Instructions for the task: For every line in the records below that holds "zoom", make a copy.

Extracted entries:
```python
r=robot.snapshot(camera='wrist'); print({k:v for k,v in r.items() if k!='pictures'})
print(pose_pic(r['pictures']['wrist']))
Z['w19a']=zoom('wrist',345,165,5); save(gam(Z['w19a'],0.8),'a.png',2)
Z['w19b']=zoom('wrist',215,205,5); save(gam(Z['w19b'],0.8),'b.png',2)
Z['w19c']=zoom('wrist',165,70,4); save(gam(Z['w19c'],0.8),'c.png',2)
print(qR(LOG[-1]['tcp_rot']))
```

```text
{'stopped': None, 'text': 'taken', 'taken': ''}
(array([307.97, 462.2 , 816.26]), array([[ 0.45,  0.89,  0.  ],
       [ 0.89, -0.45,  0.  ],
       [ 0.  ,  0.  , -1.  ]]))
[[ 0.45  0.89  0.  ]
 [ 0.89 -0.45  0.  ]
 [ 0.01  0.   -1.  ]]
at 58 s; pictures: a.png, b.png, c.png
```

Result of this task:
Z['w19a']=zoom('wrist',345,165,5); save(gam(Z['w19a'],0.8),'a.png',2)
Z['w19b']=zoom('wrist',215,205,5); save(gam(Z['w19b'],0.8),'b.png',2)
Z['w19c']=zoom('wrist',165,70,4); save(gam(Z['w19c'],0.8),'c.png',2)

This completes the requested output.